The centerpiece of the first phase of the expansion is the Jerome Greene Science Center to be built on 129th Street and to feature researchers from neuroscience, psychiatry, psychology, and engineering fields. Administrators say the building, described as the intellectual home of the University’s Mind, Brain and Behavior initiative, will serve as a springboard for the second phase of the expansion, which is at least a decade away.
“Planning the Mind, Brain, and Behavior program is really a starting place for us to understand interdisciplinary opportunities between natural sciences and basic health sciences,” said Lisa Hogarty, chief operating officer of CUMC. “The real test for us will be how we collaborate in the next 50 years.”
Built in 1928 where the New York Highlanders once played Major League Baseball, the campus consists of structures which, according to Hogarty, “are old and reaching the end of their lives.
“We’re not as likely to invest major capital dollars into them,” Hogarty said.
Manhattanville’s location and its proximity to the Morningside campus should be major advantages to CUMC.
“The Broadway corridor allows us such an opportunity compared to other research facilities in the city and in the tri-state area,” Hogarty said. “NYU, for example, is all over the map. Having a contiguous channel from 116th to 168th Street makes it so manageable.”
But such a passageway won’t form for quite some time.

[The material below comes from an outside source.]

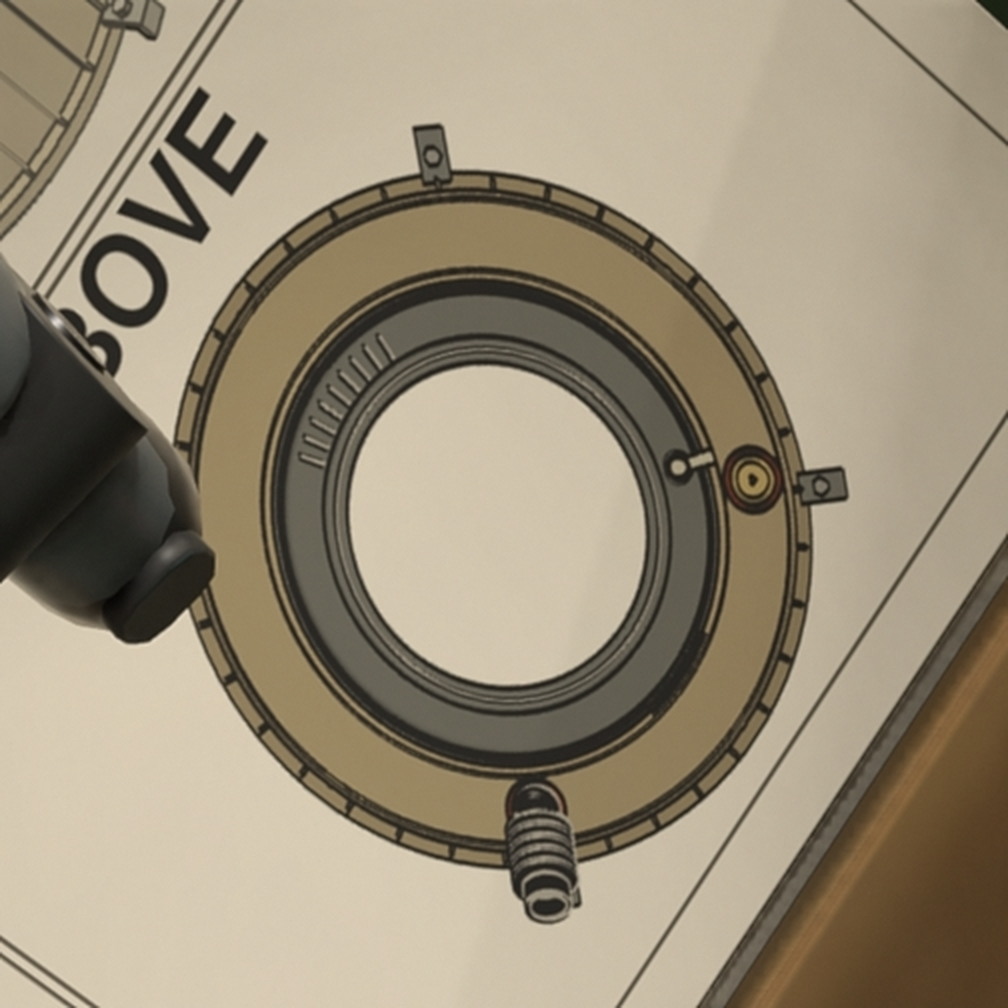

Senior Executive Vice President Robert Kasdin said that aside from preparing for the MBB Center and moving about 700 Columbia employees to Studebaker Hall on 132nd Street late last year, administrators have not developed a full plan for the Manhattanville campus, due to the unpredictability of scientific research.

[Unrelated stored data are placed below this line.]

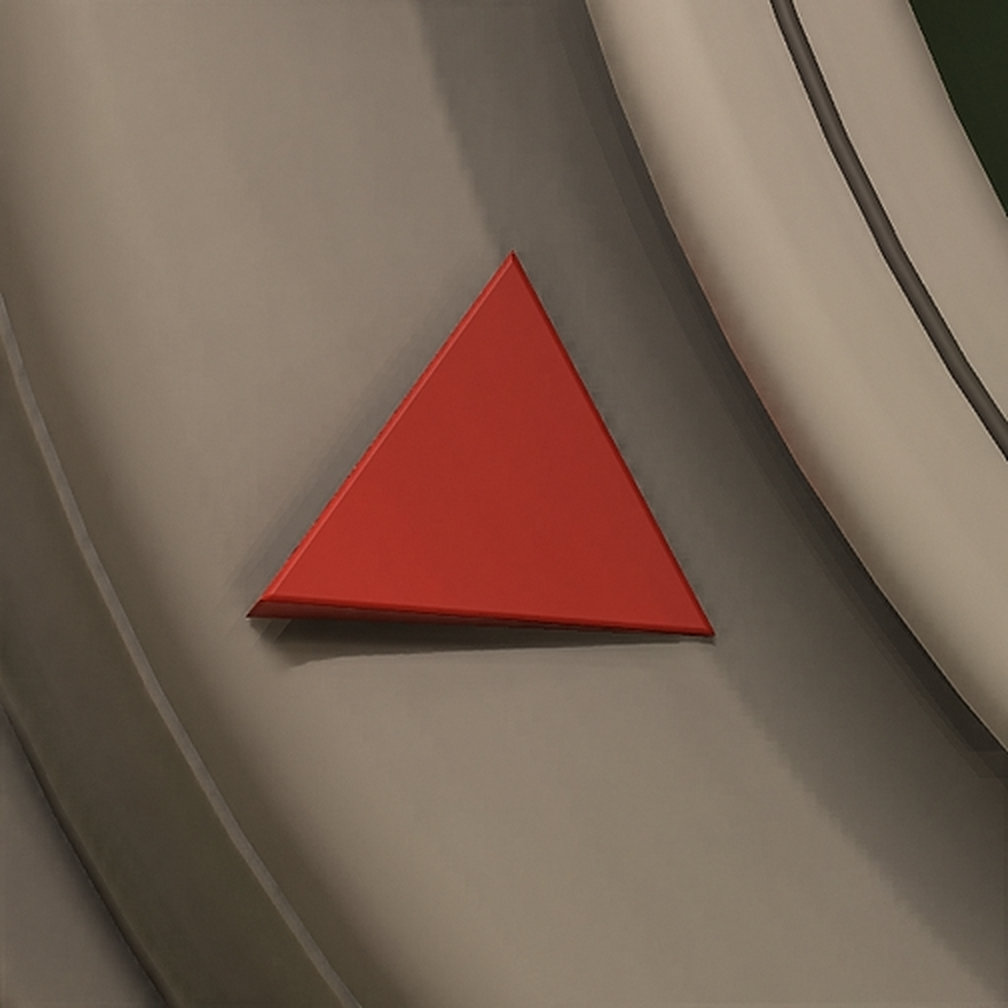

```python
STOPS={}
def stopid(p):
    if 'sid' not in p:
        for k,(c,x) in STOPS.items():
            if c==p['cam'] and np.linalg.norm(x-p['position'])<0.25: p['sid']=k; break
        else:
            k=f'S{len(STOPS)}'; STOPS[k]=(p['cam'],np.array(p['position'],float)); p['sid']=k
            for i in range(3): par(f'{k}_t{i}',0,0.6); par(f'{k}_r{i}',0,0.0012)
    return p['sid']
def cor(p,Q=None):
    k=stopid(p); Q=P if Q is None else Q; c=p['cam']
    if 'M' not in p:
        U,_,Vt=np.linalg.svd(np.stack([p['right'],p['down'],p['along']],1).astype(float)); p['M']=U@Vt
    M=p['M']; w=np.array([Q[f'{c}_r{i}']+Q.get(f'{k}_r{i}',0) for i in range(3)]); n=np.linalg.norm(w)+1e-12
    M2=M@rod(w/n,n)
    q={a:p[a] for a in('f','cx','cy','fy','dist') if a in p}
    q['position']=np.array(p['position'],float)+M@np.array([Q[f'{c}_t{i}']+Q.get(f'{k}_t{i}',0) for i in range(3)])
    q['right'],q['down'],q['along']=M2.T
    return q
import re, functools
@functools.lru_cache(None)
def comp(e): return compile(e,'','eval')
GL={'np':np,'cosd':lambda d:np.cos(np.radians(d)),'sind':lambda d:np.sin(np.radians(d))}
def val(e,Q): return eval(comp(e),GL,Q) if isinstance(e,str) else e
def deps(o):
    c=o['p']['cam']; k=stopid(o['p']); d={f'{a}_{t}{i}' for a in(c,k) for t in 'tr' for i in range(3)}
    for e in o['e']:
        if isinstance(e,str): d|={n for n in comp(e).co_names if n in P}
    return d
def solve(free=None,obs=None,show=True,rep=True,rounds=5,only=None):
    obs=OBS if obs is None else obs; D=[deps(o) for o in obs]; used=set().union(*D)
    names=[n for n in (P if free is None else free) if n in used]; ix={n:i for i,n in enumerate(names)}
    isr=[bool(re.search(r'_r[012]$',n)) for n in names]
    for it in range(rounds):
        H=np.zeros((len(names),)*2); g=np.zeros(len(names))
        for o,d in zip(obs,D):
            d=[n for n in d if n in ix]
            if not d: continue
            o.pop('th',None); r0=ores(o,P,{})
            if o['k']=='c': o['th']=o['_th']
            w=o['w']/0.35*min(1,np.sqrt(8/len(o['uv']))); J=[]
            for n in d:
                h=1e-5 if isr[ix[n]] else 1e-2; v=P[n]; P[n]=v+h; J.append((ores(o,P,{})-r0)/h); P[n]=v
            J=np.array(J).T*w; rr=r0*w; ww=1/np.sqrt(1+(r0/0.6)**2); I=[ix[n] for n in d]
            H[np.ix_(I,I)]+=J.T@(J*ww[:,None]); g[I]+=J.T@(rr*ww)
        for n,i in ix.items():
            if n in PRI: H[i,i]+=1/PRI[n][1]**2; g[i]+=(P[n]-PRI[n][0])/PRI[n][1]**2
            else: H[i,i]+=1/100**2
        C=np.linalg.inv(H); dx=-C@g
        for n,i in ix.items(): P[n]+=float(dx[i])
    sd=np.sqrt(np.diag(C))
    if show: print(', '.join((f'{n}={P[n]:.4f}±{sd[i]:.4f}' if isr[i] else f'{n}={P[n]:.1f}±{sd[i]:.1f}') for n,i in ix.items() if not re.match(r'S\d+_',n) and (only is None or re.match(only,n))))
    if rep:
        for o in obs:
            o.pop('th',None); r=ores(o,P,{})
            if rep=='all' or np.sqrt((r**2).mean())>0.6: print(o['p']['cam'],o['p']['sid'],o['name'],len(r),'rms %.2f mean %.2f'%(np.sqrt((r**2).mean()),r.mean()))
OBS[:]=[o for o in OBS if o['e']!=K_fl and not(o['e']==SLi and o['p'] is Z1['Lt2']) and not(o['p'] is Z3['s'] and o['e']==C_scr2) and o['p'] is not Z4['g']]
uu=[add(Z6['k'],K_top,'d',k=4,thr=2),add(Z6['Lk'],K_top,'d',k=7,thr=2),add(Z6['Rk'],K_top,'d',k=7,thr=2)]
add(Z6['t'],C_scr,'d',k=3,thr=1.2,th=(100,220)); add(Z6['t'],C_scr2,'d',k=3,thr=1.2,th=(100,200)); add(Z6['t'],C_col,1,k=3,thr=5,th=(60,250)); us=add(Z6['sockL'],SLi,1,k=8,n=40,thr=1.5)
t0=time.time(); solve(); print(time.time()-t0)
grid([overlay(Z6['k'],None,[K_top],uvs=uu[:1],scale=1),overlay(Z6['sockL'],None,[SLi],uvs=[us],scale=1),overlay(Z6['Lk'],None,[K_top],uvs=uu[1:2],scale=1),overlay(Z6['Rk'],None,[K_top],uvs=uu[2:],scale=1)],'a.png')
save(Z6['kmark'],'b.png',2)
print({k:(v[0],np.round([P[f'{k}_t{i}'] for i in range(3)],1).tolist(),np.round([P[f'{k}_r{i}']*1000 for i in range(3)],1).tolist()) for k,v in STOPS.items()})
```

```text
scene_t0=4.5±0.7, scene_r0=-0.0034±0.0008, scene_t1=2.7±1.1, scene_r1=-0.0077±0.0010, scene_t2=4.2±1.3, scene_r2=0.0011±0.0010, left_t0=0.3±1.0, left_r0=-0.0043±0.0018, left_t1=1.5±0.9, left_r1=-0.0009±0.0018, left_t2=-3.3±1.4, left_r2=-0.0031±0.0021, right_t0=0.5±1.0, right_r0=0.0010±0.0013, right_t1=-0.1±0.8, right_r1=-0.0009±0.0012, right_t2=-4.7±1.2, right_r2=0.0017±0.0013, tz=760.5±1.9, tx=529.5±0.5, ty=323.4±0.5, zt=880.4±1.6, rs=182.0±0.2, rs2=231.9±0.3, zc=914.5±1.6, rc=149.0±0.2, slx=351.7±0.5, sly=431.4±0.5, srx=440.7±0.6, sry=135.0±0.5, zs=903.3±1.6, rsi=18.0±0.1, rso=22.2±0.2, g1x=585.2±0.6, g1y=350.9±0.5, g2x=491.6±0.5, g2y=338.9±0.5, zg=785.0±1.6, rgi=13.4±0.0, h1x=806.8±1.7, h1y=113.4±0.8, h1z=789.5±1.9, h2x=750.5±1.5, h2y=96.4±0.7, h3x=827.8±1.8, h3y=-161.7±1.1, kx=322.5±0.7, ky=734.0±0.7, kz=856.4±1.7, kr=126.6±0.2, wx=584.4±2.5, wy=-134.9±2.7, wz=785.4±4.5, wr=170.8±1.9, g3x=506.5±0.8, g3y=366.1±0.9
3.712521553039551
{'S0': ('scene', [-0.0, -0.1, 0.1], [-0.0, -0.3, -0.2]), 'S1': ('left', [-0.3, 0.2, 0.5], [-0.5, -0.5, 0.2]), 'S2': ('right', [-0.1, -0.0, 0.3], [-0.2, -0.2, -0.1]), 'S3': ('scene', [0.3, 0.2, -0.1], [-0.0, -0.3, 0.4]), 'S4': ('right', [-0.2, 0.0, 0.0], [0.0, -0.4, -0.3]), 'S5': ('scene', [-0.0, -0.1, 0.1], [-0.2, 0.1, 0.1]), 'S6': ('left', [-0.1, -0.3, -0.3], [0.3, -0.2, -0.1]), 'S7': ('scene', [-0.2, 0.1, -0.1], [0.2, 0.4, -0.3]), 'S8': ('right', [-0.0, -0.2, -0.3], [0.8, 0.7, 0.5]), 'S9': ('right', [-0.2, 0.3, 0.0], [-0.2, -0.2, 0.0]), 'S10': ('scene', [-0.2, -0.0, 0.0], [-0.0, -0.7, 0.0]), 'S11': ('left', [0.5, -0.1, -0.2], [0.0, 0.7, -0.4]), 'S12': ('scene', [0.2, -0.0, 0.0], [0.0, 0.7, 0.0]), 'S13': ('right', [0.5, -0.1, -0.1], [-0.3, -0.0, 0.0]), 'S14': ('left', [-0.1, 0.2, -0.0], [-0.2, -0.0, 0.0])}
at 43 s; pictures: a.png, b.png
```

“This is a project that’s going to unfold for several decades, and we [only] know what Phase One looks like,” Kasdin said, adding that details more than 10 years from now are still up in the air.
“Science today is moving so quickly,” Kasdin said. “It would have been a mistake ... if we start saying what the site, which will be built in 20 years, is going to be used for.”

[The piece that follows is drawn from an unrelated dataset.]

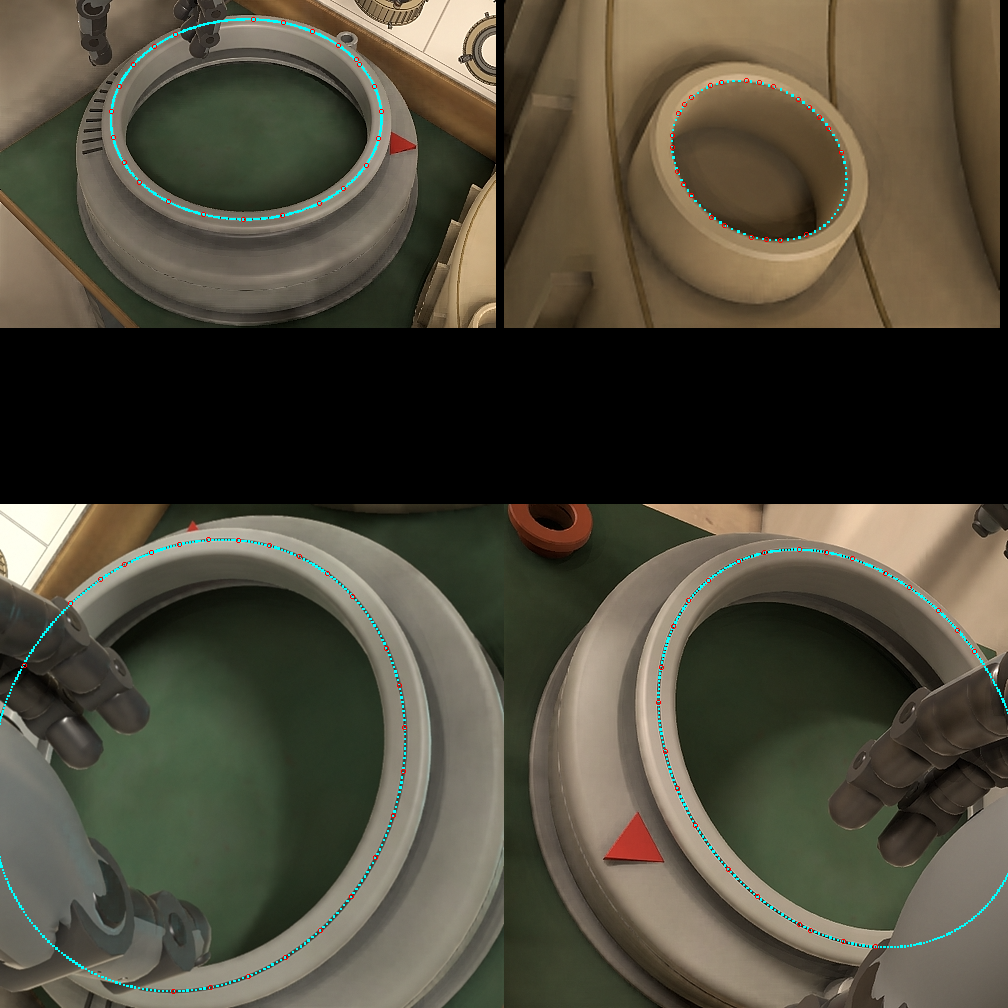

Regardless of the final shape that Columbia’s expansion takes, community protest has been a constant surrounding the project so far.
“There is no question that Columbia’s current expansion ambitions would have a tremendous impact on the community reaching up to the 168th street hospital,” West Harlem resident Mario Mazzoni said.
“In Hamilton Heights and Washington Heights [unlike in Morningside Heights], there is a massive disparity between the average student or faculty member and the average longtime resident of these communities,” Mazzoni said. “As a critical mass of Columbia-affiliated people begin to seek housing in the surrounding areas, other upper-income people not affiliated with Columbia will also be drawn to the area, and it will be impossible for longtime residents to compete for housing.”
While many opponents agree that Columbia requires more space to continue its endeavors, much of the resistance focuses on how it intends to do so.
“Labs and science buildings will have a good impact for the University. However, the University can achieve the same impact with a more sustainable and accountable plan,” said Victoria Ruiz, CC ’09 and a member of the Student Coalition on Expansion and Gentrification. “The buildings will impact the current area by displacing over 5000 people, tearing down historic buildings, and destroying a significant part of West Harlem socially and physically.”
Referring to West Harlem, Hogarty said that rapid gentrification is not tied to Columbia. “The market has been incredibly robust for around the last 15 years,” she said.
CUMC sees obtaining more space as absolutely vital to continuing its success in the future.
“For the Medical Center in particular, ... we need to bring the best scientists to Columbia,” Hogarty said. “In 20 years, we should have grown as much as we can in Washington Heights and have large state-of-the-art research buildings in Manhattanville.”